The first issue of CJIM features submissions from UNC SOM students on a range of topics, giving these students the chance not only to publish research, but also to gain a deeper understanding of the entire peer review process.
“The peer review process was amazing,” Bennett said. “All of our reviewers submitted excellent reports on time. The editors did a great job compiling them and sending them back to the authors. And we’ve really tried to work with all the authors to help them sort their research and present it fairly and accurately.
CJIMThe co-founders of want the journal to be a place for student research that would not otherwise be published by larger media. It’s a place for small studies, for zero results, and for discoveries that may not be so new but still point to strong research skills. It’s a home for interesting summaries that would normally only end up in a class paper or on a bulletin board. And it’s not just for UNC students. It is open to graduate health science students from the United States and Canada. With a foundation for the newspaper in place, the next challenge for the co-founders is to keep it going.
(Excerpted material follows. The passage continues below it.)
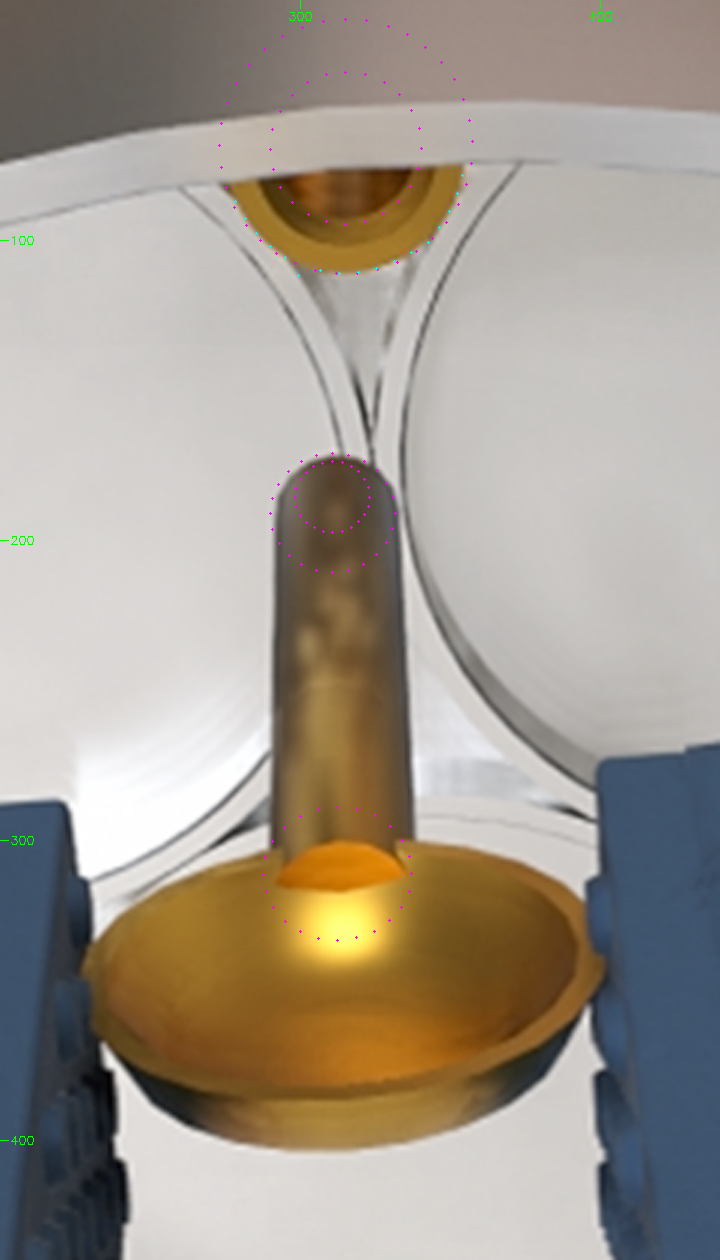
“Now they must continue their efforts,” said Gilliland. “They have to make sure that those who follow them at UNC, and maybe other medical schools, can keep this alive and keep it going. We have volume 1. I hope there will be volumes 10 and 50 someday.
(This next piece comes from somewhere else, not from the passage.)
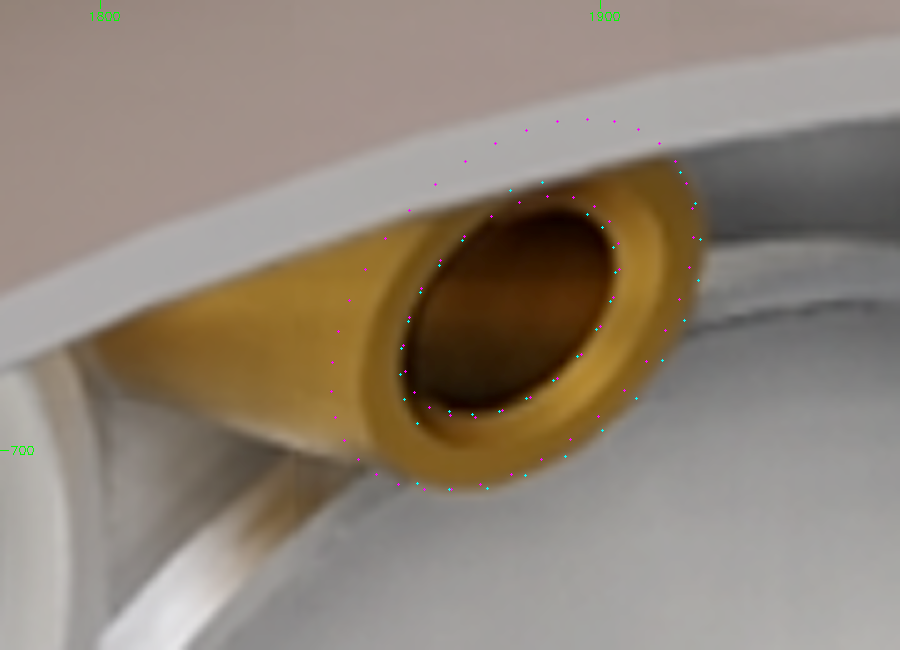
“We hope this will be part of the process of higher health science education for many students in the years to come,” said Canoutas, fourth-year medical student and editor-in-chief of CJIM. “Our goal is that this journal, in addition to providing students with a place to publish their work, provides them with experience of the publishing process both as authors and as reviewers, editors or in leadership positions. . “
The co-founders set the stage for other students to take over after graduation. And of course, they will keep an eye on their creation wherever their training and career takes them.
“My dream is for CJIM live as an institution perpetuated by future classes of students in all health sciences, ”said Dobbs, a fourth-year medical student who is also pursuing a master’s degree in public health and a CJIM editor-in-chief. “I hope to be able to access our website in 10 years and see people in medicine, dental care, pharmacy, public health and more working with the journal and publishing their work.”
If you would like to submit a research for publication, you can make a quote here. If you would like to become a peer reviewer or otherwise support the journal, contact William bennett Where Trevor Parton.